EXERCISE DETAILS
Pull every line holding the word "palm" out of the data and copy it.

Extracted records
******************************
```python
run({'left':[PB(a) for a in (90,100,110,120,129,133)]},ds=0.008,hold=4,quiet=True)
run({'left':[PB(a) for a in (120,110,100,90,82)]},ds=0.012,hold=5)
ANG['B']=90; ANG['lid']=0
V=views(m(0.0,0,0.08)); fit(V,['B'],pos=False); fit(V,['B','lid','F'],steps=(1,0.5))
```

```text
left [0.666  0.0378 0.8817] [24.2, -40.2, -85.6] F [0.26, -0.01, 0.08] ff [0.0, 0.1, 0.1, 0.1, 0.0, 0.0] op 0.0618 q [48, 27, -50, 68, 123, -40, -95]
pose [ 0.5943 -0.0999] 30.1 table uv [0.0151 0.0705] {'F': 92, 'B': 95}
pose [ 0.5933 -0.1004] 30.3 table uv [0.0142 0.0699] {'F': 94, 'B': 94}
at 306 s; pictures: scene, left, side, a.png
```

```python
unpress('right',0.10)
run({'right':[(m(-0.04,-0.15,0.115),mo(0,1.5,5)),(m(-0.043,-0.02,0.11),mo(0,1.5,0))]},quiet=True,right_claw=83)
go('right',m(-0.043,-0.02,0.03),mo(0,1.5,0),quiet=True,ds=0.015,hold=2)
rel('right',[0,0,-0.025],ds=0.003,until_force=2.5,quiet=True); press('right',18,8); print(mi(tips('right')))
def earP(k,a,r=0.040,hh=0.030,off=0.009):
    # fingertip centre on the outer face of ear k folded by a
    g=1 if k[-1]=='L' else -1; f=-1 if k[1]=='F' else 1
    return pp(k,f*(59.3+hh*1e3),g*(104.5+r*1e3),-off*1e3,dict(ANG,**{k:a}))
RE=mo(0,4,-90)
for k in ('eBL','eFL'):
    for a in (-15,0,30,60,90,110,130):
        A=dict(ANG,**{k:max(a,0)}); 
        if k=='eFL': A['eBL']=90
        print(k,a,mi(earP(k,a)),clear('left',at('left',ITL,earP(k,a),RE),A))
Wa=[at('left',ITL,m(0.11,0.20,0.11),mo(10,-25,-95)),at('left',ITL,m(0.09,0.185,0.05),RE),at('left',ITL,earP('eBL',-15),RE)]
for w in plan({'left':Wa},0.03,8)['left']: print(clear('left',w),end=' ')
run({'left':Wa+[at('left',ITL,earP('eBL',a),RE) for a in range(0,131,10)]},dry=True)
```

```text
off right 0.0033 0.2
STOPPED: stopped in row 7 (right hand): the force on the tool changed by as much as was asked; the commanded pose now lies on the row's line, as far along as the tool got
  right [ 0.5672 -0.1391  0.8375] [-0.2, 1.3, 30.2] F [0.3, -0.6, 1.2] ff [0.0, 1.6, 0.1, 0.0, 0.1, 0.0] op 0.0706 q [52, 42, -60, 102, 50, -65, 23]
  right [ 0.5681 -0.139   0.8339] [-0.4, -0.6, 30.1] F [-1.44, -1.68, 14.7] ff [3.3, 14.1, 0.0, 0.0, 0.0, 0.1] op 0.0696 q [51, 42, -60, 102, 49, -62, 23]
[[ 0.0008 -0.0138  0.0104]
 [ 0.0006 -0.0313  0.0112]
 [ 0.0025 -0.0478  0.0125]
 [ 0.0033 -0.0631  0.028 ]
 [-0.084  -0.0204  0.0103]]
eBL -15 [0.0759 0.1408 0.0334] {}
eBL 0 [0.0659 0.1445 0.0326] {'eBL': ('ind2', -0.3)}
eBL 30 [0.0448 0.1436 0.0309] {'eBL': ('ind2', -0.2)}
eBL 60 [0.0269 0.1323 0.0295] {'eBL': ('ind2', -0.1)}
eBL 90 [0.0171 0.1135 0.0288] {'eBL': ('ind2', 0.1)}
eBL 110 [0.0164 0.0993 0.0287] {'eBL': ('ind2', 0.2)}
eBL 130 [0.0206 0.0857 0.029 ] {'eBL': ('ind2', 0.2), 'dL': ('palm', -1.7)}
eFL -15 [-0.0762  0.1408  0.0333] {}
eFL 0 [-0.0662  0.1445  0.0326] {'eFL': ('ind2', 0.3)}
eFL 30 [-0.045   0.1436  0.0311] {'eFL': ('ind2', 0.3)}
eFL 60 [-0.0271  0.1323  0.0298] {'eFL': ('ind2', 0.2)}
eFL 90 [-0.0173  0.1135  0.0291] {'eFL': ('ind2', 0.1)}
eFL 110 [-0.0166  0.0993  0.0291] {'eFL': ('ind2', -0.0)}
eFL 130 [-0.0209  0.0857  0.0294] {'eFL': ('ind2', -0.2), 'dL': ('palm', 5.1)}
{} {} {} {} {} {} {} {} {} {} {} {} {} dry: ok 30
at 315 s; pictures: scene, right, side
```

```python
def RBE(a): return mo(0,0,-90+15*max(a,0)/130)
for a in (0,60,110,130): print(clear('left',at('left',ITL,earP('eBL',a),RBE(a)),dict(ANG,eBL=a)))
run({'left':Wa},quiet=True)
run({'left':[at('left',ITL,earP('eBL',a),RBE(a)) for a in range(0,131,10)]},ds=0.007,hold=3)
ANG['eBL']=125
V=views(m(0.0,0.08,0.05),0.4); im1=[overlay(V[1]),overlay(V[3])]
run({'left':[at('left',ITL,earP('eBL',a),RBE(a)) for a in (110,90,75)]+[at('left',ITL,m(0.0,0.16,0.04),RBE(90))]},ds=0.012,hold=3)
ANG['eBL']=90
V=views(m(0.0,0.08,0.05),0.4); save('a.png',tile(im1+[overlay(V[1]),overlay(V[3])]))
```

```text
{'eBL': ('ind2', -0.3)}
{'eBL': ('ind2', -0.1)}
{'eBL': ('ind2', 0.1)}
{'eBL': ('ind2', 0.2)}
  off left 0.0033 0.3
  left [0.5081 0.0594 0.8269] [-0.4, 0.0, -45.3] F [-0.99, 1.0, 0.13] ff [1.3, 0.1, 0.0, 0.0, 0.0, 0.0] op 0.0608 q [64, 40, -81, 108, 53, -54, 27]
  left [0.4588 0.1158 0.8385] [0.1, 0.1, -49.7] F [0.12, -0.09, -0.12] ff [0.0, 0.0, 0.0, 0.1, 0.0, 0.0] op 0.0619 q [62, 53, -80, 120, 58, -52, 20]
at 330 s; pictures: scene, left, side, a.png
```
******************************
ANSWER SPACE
eBL 130 [0.0206 0.0857 0.029 ] {'eBL': ('ind2', 0.2), 'dL': ('palm', -1.7)}
eFL 130 [-0.0209  0.0857  0.0294] {'eFL': ('ind2', -0.2), 'dL': ('palm', 5.1)}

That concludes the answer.